Rivian is shipping the R2 now, its first vehicle built for real volume, and in this Masters of Scale interview founder RJ Scaringe walks back through the decision that shaped the company: building its own electronics and writing its own software at a point when Rivian had almost no money and a board that told him it was a bad idea. That bet became a $5.8 billion licensing agreement with Volkswagen Group, whose first Rivian-software car, the VW ID1, lands in Europe next year as that market's cheapest EV. Scaringe also runs a robotics company he spun out, and a partnership with Uber will put 50,000 robotaxi versions of the R2 on the road from 2028. Running through all of it is a 17,000-person company that treats owning the hard parts as the strategy itself rather than a feature to brag about.

What makes the timing matter is where the R2 lands. Scaringe pegs the average new car in the United States at around $50,000, and notes that until the R2, that price band held essentially one compelling EV: the Tesla Model Y and Model 3, which together take 55 to 60 percent of the country's EV sales. He frames that not as Tesla being beatable but as a market starved for choice, and argues the car business is unusual in that the largest automaker on earth holds only about 10 percent of global demand, so there is room for many winners rather than one. The Volkswagen deal is the part worth sitting with.
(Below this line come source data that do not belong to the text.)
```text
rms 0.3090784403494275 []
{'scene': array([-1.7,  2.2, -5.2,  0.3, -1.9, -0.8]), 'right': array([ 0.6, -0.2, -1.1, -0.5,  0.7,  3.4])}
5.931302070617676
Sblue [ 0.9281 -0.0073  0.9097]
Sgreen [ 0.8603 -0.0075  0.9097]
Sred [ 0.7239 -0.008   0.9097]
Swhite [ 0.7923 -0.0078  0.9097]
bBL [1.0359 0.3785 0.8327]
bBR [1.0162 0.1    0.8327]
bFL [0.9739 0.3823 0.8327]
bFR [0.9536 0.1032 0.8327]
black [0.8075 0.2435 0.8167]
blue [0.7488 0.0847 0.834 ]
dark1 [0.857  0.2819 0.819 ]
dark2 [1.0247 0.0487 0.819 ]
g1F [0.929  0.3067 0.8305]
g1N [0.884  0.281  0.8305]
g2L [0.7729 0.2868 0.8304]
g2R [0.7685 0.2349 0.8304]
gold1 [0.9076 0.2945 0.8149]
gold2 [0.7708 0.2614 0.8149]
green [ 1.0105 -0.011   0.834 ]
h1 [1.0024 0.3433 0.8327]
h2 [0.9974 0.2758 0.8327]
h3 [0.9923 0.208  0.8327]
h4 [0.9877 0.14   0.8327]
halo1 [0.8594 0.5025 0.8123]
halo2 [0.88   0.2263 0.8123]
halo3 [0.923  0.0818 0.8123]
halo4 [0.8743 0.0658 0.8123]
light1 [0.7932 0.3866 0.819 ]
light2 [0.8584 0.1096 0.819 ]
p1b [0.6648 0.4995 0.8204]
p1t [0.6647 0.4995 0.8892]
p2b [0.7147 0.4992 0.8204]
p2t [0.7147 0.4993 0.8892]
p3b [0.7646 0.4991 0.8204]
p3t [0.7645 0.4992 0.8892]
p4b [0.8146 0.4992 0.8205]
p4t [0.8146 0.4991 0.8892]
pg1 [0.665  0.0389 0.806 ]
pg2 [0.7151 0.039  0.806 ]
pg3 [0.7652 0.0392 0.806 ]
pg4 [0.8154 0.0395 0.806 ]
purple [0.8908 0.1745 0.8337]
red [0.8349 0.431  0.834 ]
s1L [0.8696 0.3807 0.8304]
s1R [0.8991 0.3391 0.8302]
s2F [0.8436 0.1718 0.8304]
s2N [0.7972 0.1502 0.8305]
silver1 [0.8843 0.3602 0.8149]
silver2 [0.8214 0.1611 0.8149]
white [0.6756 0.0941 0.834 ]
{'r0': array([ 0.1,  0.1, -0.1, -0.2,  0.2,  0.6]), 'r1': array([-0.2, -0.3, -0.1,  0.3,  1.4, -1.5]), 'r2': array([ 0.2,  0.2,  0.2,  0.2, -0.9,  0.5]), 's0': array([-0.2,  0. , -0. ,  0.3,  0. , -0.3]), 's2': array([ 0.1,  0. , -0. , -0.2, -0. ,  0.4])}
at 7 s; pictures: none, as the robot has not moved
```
Volkswagen poured money into its own in-house software effort, the Cariad division, which has been widely reported to run over budget and behind schedule, before deciding to license Rivian's stack instead. The obvious worry, that the cheap ID1 could cannibalize the R2, is one Scaringe waves off: Rivian licensed the software but not its vehicle designs or self-driving system, and he genuinely wants more good EVs on the road, not fewer.

Scaringe puts hard numbers on the scale problem. He estimates a single vehicle takes around 40 million decisions and, at full size, roughly 5,500 to 6,000 engineers working in parallel, which forces the company to enable decision-making that is highly distributed yet still produces a car that feels like one mind designed it. To keep early product calls coherent, Rivian now caps the first six months of any program at no more than 50 people, a lesson learned when the full R1 team swarmed the R2 and progress stalled. He uses the glove box as a concrete example: the R1 shipped without one so the space could hold computers and a larger frunk, and enough owners objected that the R2 has two. On software, Rivian consolidated the car down to a small number of zonal computers instead of dozens of supplier-built modules. The self-driving roadmap is aggressive: supervised point-to-point later this year on Gen 2 cars and the R2, unsupervised next year, and eventually driverless operation. The robotics spinout chases industrial labor, which Scaringe pegs at about a third of global GDP.

Bottom line: The R2 is the real exam here, the moment Rivian finds out whether it can survive the jump from boutique volumes to mass production, and Scaringe says it is ramping faster and more smoothly than the R1 did. The software licensing and the robotics spinout are the hedges that make the car business survivable if the ramp gets ugly. If you are watching whether an American EV startup can become a durable carmaker, this is the company to watch, with one caveat: Scaringe is asking the market to fund three hard businesses at once, and that is a lot of conviction to keep selling year after year.